Why have the previous efforts to increase the usage of toilets failed? We believe this is because much of the messaging to drive usage is hinged on four factors i.e., health, shame, disgust and social norms. However, none of these factors seem to act as significant motivators.

1. The health implications of open defecation are not seen as detrimental. Diseases caused by open defecation are often not considered deadly. For example, diarrhoea is considered to be a part of growing up. This behaviour isn’t surprising and, in fact, is not just limited to the villagers. Most of us living a sedentary lifestyle don’t go the gym even though there is a clear health connection. Overconfidence combined with time discounting makes it hard for the health factor to impact behaviour. We as humans are bad at judging long-term risks. The poor especially are more prone to the present day bias, thinking just about surviving for the day.

2. The shame of open defecation is realized only in front of outsiders. However, this emotion is not realized among in-group members, who “go-out" together as a practice. Hence, when the external agent leaves, so does the emotion of shame.
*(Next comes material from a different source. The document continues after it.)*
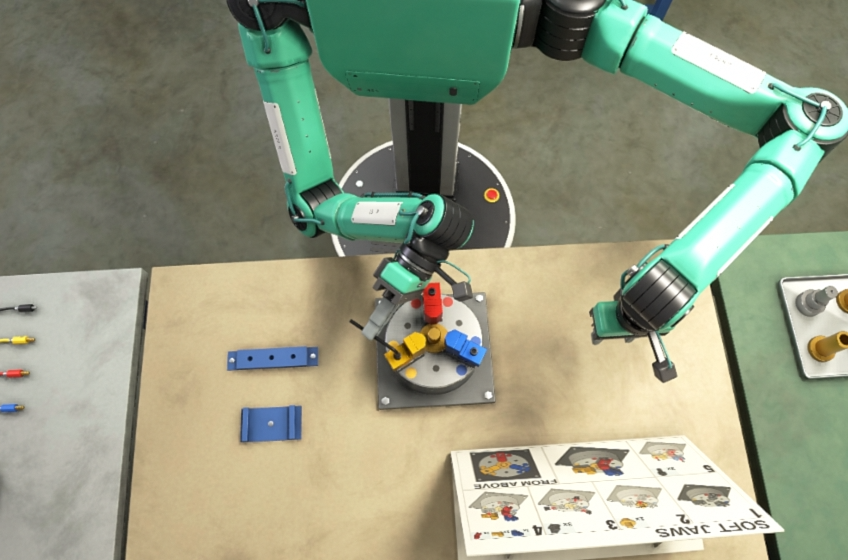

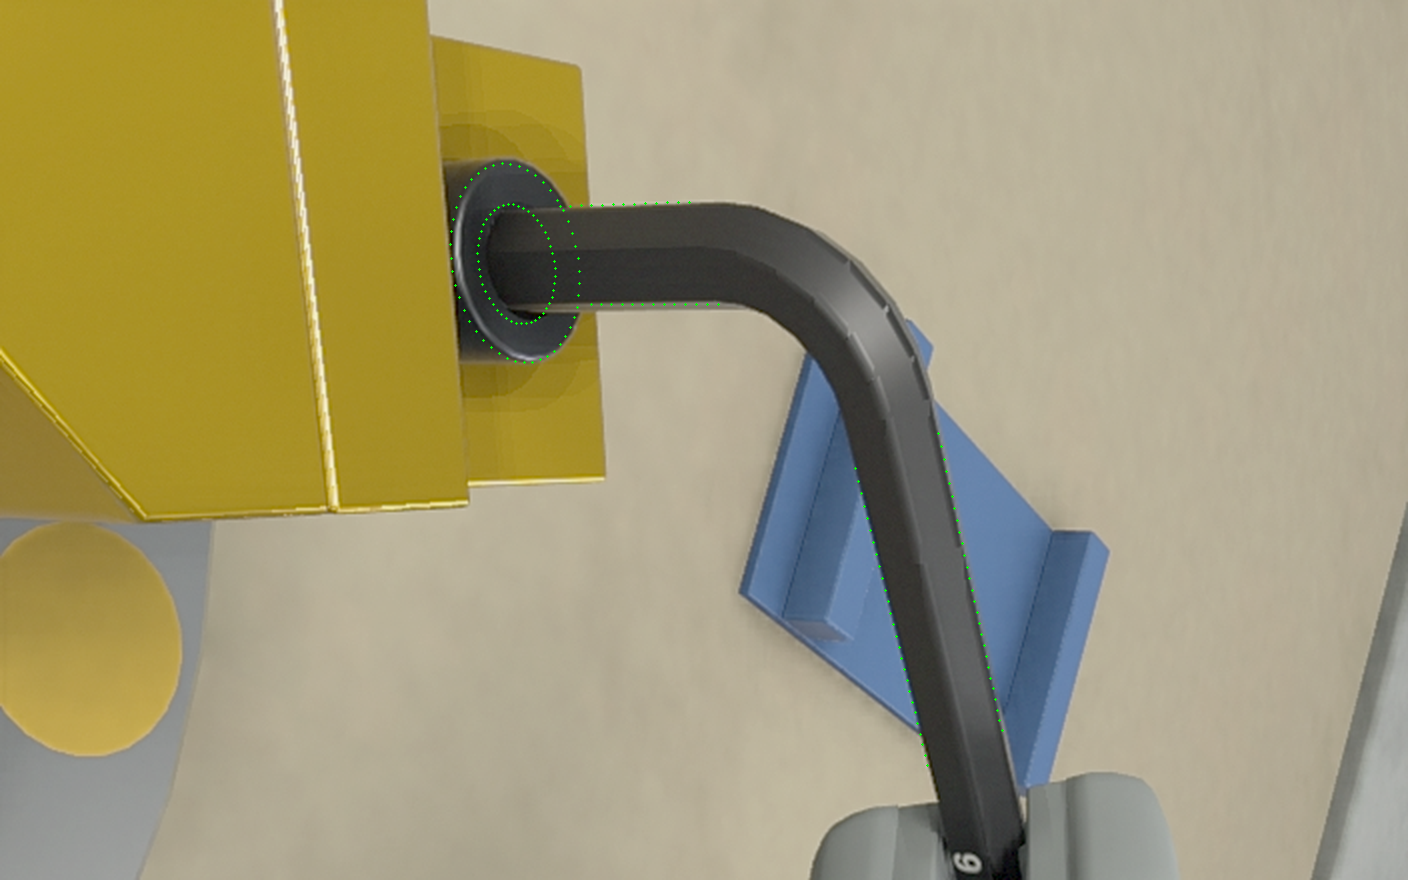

3. Disgust. Repeated exposure or behaviour can completely suppress this emotion. For example, in an urban slum, an outsider feels deep disgust with all the muck, but people who live there get used to it. Ironically, in case of open defecation, since people are “used to it" , there is no disgust associated with it. However, this emotion comes in to play while using the toilet due to the smell and associated visual history as well as the perceived concern of the toilet being close to the house. Moreover, there, less disgust is associated with children defecating in the open.

4. Invoking social norms is often seen as a strong motivator for driving correct behaviour. However, neither can new norms be created nor can external norms be invoked. We can only highlight or reinforce social norms that already exist. Since social norms associated with toilets do not exist, this option is redundant.

When we applied these learnings to run a series of experiments in the villages, where people had to buy small but useful items for the toilet, the response was very encouraging. People bought mirrors, water tubs, air fresheners. And where people paid for it, usage was significantly improved.

Our experiments helped us unearth a number of behavioural barriers to the usage of toilets. We found that addressing these behavioural issues right at the design stage made a big difference.

Sanitation is a wicked problem. Addressing design issues and creating the right motivation will be crucial to changing habits. Else, we will end up spending a lot of money on building badly designed toilets and poorly conceived communication campaigns.

Ram Prasad is co-founder of FinalMile Consulting, a behaviour architecture firm.